法子の中で、これまで育んできたプライドと全ての価値観ががらがらと音をたてて崩れそうになる。法子はわけも分からないまま、その怒声にまみれ、必死でおのれを保とうとした。このままでは頭がおかしくなりそうだった。
「──じゃあ──じゃあ、どうしろって言うんですかっ。私にどうしろって言うんですか、何の真似《まね》なんですか、どうして、そんなに酷《ひど》いことばかり言うんですかっ!」
たまりかねて、こちらも大声を出す。そうでもしなければ、全員の怒りの言葉に押しつぶされそうだからだ。だが、所詮《しよせん》は一人の声、かなうはずもない。
「何ていう口の利《き》きようなの、何、それっ」
「法子、僕たちがこんなに君を心配しているっていうことが、君にはまだ分からないのか」
「あんたなんか、真実に近付く資格もない。どうして素直に謝ることが出来ないのっ」
法子はいつしか涙を流し、それでも家族全員に怒りの矛先を向けた。本能的に、自分を守らなければと思った。この人達はおかしいのだ、かつてはあんなにも法子を褒《ほ》めちぎってくれたことだってあったのに、急に態度を変えてこんなにも法子を責めるなんて、ひどすぎる。
「私が何をしたっていうんですかっ! 私の疑問に答えてくれていないのは、皆の方じゃないですかっ!」
畳に両手をついて、渾身《こんしん》の力を込めて大声を張り上げると、一瞬、部屋はしんと静まり返った。法子は、今こそ反撃のチャンスとばかりに、頭に思い付く限りの言葉を並べ立てた。

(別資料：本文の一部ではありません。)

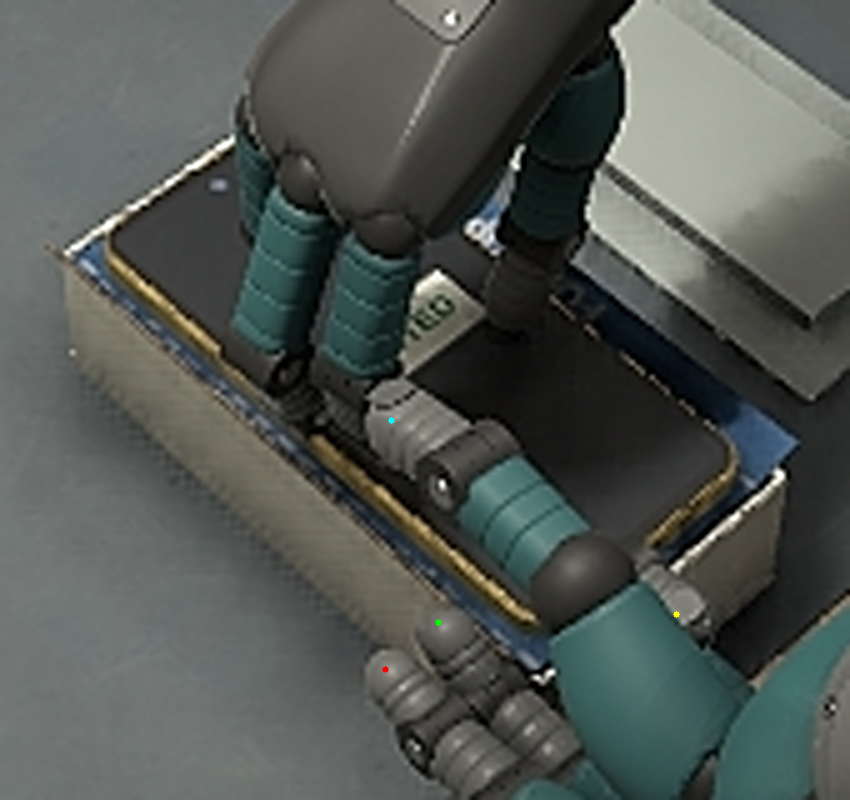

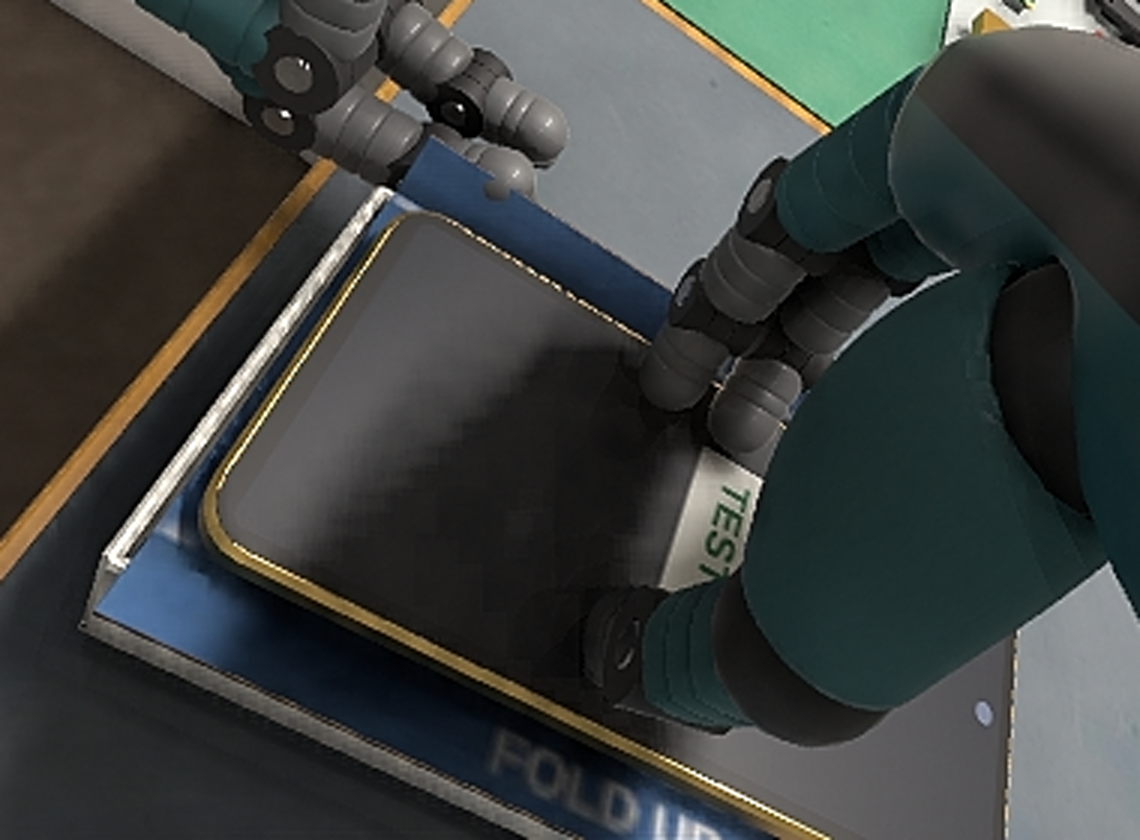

「じょ──冗談じゃないわっ。私はいつだって、和人さんの妻として、志藤家の嫁として、精一杯のことをしているつもりですっ。キノコを食べさせられた時だって、この家がどういう仕事をしているか知った時だって、私が一度でも怒ったことがありましたか? いつだって、少しでも早く家族として馴染《なじ》めるように、皆とひとつになれるように、私、いつだって努力しているじゃないですかっ。それなのに、何だかわけの分からないことを言い出したり、こんなふうに皆で私一人を取り囲んで責めるなんて、あんまりだわっ! 皆でこん──ひどすぎる! 私に何をしろっていうんですか、どうしろっていうの!」
沈黙はまだ続いた。法子の気持ちは焦《あせ》りを増し、半ば自棄《やけ》を起こしそうにさえなっていた。
「何ひとつ本当のことを教えてくれないくせに! どうして質問したらいけないのっ。分からないことは聞くべきじゃないの。それなのに、この家はどうなってるのよ、ええっ? おかしいわよ。皆、おかしいわ!」
「言うことは、それだけか」
和人の押し殺した声が聞こえた。法子は、大声を出したおかげで余計に頭がくらくらしてしまって、ついぼんやりと夫の顔を見た。
「君は根本的に間違ってるな」
和人の口元がゆっくりと動く。法子の頭は混乱を通り越し、妙にしんと静まり返った。
「性根《しようね》が腐ってるわね」
公恵が法子を見つめたまま呟《つぶや》いた。
「君が、これまでどういう人生を歩んできたか、その都度どんな間違いを犯してきたか、徹底的に考えようじゃないか。そうすれば、僕たちの言っていることの正しさが分かる。君が間違っていることが証明される」
法子は、今や全身から力が抜けてしまい、口をだらしなく開けたままで和人を見つめていた。間違っている? そんな生き方をしてきただろうかと思う。だが、初めて会ったときから大好きだと感じた和人の顔は確信に満ち、まるで迷いがなく見えた。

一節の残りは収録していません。